Publik tidak butuh jurnalis yang "sok hebat". Publik butuh jurnalis yang jujur. Biarkan publik yang menilai kualitas sebuah karya. Kehebatan tidak perlu diteriakkan lewat narasi yang menyudutkan rekan sejawat atau membesar-besarkan peran diri sendiri. Sebab, integritas tidak butuh riasan yang berlebihan, ia akan memancar dengan sendirinya melalui akurasi dan keberpihakan pada kebenaran.
Kita harus berani mengakui bahwa jurnalisme adalah profesi yang penuh keterbatasan. Kita bisa salah, kita bisa keliru, dan kita bukan pemegang tunggal kebenaran. Mengutip prinsip spiritual, kehebatan dan kesempurnaan itu hanya milik Tuhan.

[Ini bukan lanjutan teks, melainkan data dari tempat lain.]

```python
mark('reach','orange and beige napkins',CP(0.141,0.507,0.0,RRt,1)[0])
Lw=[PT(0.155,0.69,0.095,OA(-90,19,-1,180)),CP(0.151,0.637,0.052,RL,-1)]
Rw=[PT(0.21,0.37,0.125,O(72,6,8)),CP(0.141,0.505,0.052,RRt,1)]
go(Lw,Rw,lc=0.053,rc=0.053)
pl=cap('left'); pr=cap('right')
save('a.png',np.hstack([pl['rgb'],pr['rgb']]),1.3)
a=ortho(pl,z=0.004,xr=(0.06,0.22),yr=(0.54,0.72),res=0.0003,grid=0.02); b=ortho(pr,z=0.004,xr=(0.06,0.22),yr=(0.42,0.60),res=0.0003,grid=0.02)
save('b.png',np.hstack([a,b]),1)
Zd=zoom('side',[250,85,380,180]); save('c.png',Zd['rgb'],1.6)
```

Seorang jurnalis yang rendah hati justru akan memiliki ketajaman yang lebih dalam. Mengapa? Karena ia tidak terhalang oleh debu-debu ego. Ia akan terus belajar, terus mendengar, dan selalu merasa haus akan fakta, bukan haus akan pujian.
Penutup
Berhentilah menjadi "genit". Berhentilah sibuk mencari celah untuk terlihat hebat di atas karya atau berita orang lain. Kembalilah pada khitah, biarkan berita itu berbicara dengan kekuatannya sendiri. Jika kita terus mempertahankan ego di atas etika, maka jangan salahkan publik jika suatu saat mereka berpaling, karena mereka tak lagi melihat berita, melainkan hanya melihat seorang pemain sandiwara yang kebetulan memegang kartu pers.
Langit masih sangat tinggi, dan kita semua masih merangkak di bawahnya. Tetaplah membumi, agar tulisan kita punya arti.